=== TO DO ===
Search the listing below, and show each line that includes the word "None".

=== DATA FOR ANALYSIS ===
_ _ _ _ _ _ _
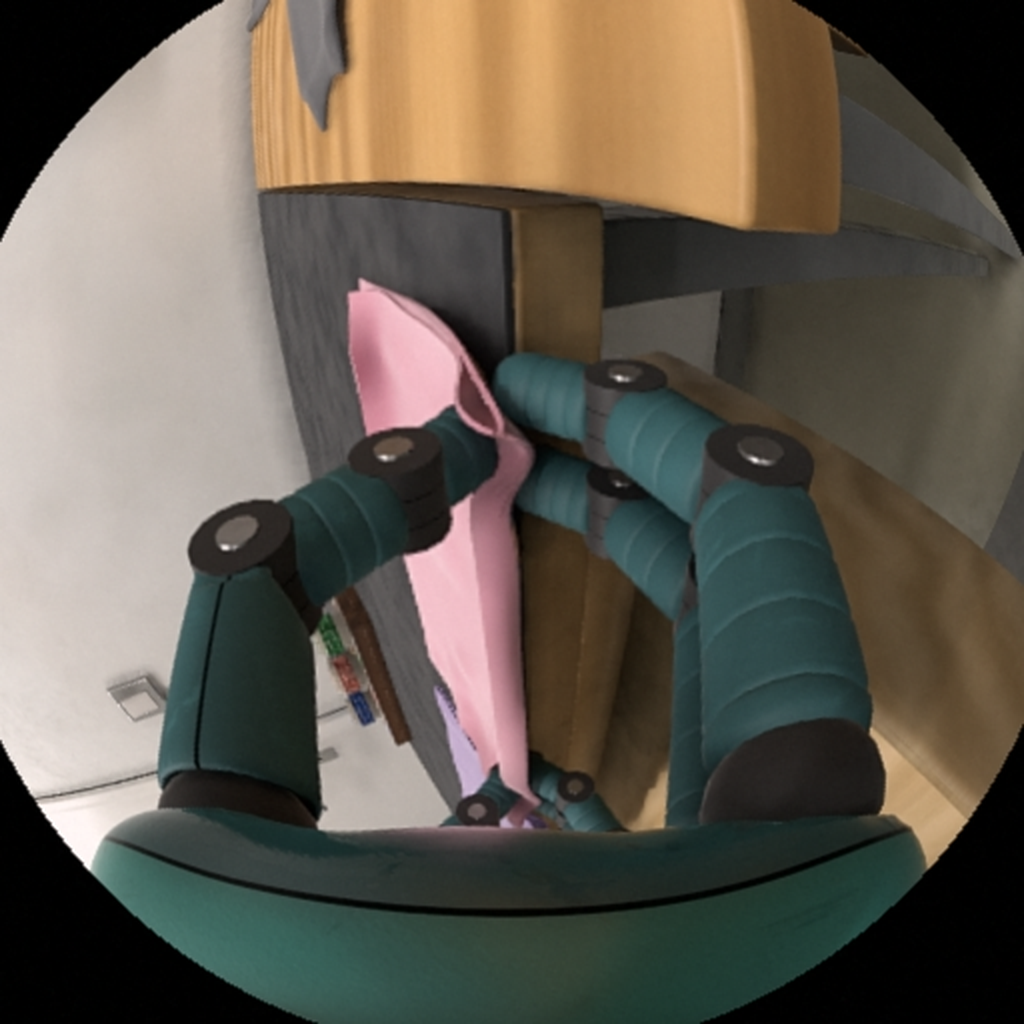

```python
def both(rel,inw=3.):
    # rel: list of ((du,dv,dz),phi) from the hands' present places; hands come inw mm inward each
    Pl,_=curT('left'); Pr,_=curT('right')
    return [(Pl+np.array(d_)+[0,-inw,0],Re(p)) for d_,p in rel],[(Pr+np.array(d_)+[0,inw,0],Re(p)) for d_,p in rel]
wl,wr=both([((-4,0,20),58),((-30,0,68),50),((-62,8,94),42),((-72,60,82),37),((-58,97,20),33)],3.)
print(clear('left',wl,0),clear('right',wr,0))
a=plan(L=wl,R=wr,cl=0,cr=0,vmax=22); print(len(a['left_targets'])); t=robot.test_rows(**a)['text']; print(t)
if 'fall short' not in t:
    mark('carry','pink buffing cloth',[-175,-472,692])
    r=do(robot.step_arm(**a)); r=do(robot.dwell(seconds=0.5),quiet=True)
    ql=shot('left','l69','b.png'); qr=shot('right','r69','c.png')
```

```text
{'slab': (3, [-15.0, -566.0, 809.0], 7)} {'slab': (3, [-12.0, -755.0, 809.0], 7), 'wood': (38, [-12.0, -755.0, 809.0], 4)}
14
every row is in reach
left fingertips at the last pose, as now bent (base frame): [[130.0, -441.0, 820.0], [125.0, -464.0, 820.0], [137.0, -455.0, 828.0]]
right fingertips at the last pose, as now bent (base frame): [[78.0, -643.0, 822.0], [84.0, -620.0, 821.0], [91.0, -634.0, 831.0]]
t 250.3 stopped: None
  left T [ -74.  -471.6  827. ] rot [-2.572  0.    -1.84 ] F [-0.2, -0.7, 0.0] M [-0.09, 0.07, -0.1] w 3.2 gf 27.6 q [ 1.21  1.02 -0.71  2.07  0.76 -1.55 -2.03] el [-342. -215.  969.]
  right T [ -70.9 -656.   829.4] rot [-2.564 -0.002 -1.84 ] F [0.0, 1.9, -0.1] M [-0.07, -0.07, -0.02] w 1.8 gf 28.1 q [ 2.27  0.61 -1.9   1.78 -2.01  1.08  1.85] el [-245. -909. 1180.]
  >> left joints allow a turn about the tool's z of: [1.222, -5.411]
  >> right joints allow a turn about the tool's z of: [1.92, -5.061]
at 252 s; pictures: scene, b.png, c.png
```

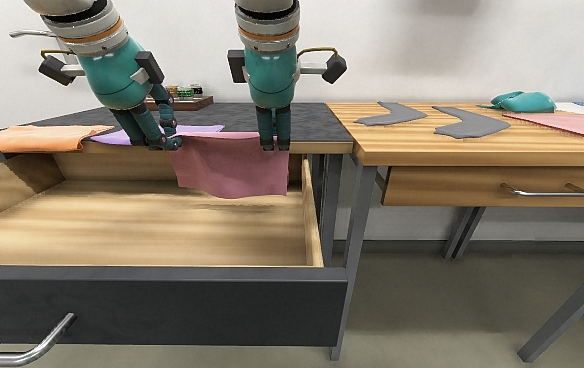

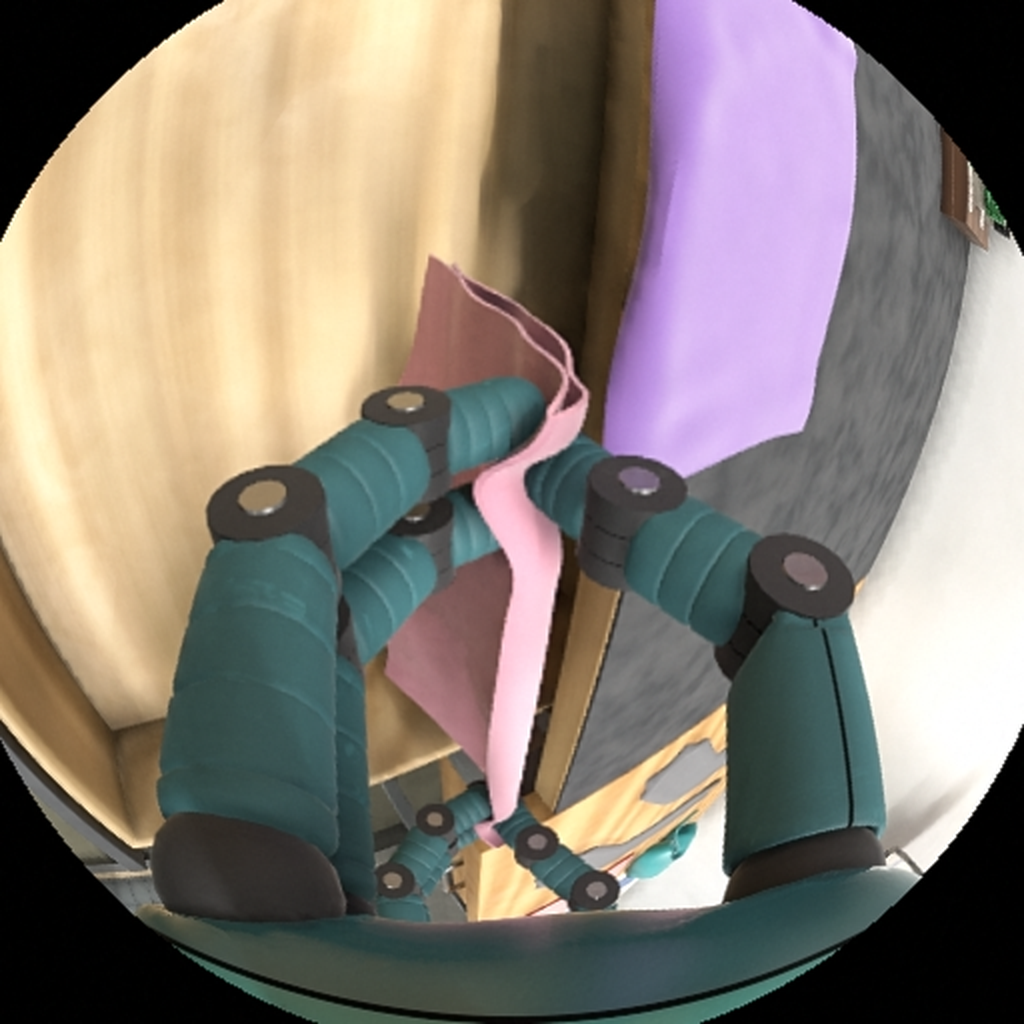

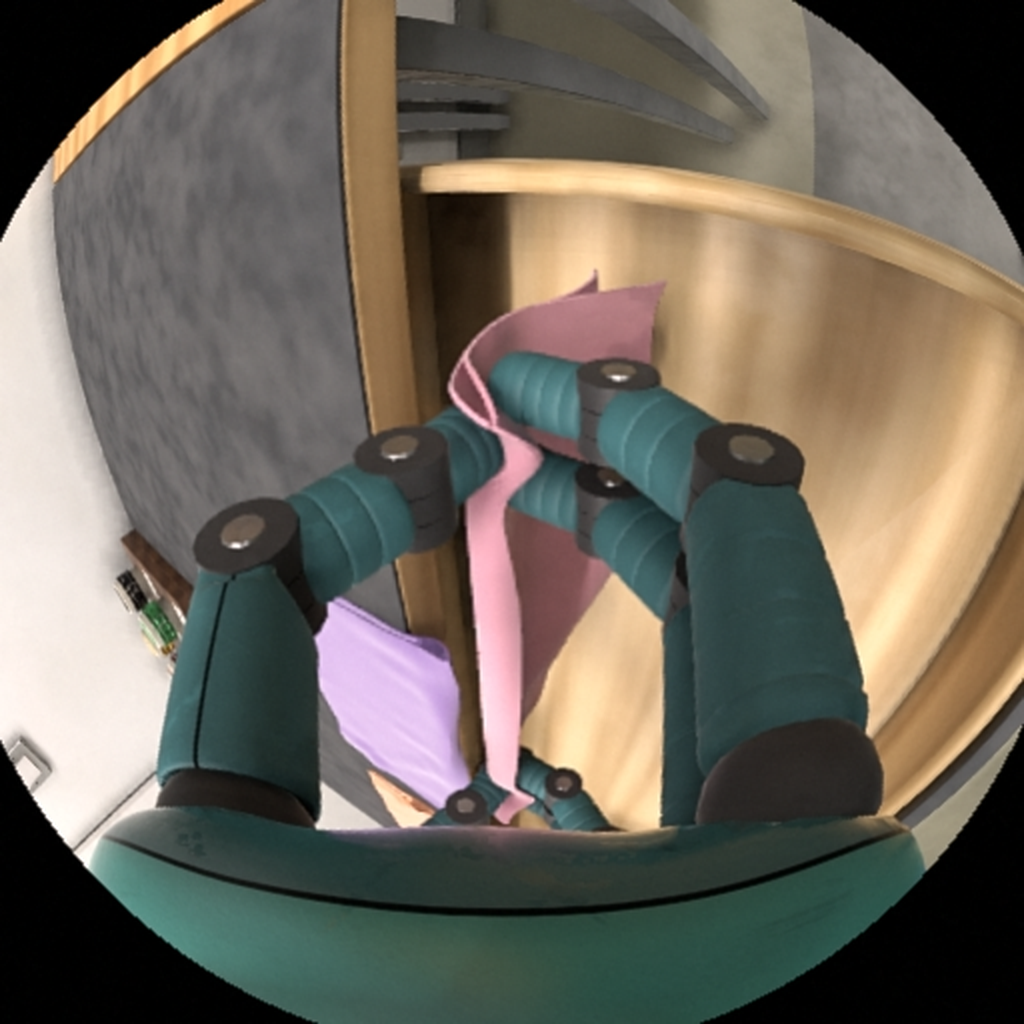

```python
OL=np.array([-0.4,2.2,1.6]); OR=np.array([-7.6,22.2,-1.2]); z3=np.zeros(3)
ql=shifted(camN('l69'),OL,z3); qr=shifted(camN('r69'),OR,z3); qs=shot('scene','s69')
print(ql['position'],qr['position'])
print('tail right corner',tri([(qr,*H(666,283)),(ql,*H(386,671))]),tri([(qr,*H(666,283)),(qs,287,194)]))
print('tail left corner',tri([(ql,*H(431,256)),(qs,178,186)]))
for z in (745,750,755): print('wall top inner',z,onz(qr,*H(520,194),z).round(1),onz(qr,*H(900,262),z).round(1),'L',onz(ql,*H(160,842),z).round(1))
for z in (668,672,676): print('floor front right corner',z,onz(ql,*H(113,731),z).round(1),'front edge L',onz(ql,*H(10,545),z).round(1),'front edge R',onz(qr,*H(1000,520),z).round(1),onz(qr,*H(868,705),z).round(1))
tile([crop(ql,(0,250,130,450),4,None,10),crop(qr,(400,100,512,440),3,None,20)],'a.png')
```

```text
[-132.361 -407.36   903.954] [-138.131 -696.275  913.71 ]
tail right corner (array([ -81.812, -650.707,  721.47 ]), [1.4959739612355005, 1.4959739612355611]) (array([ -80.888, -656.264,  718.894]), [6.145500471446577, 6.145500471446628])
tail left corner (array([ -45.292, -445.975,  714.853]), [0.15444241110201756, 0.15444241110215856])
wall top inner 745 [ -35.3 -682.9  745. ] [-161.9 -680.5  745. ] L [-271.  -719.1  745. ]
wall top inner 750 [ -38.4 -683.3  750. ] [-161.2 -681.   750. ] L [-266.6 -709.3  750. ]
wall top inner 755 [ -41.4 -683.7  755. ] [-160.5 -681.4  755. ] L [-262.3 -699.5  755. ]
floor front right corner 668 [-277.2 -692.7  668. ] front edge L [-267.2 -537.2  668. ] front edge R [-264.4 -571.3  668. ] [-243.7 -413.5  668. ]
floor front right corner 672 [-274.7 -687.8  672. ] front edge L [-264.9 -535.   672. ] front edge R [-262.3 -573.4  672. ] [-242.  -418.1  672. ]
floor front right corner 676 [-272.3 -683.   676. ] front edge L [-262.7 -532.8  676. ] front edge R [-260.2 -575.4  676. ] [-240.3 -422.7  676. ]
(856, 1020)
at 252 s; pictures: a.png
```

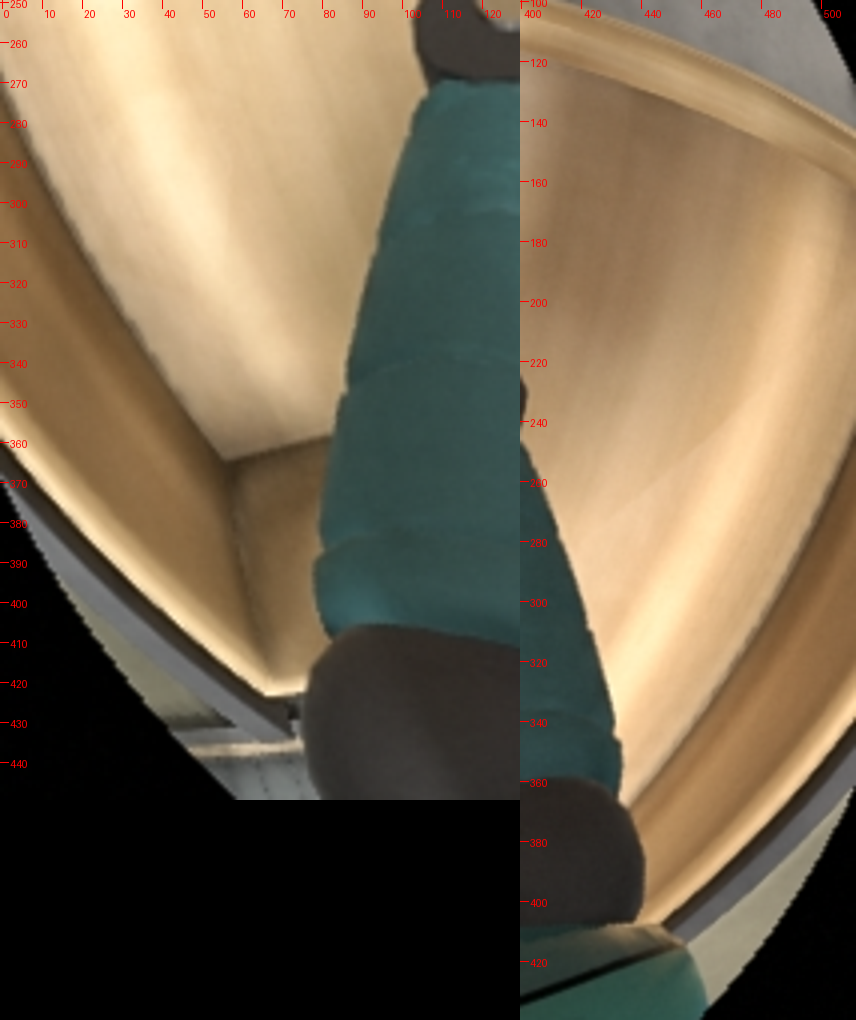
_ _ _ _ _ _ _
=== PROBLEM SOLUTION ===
t 250.3 stopped: None
tile([crop(ql,(0,250,130,450),4,None,10),crop(qr,(400,100,512,440),3,None,20)],'a.png')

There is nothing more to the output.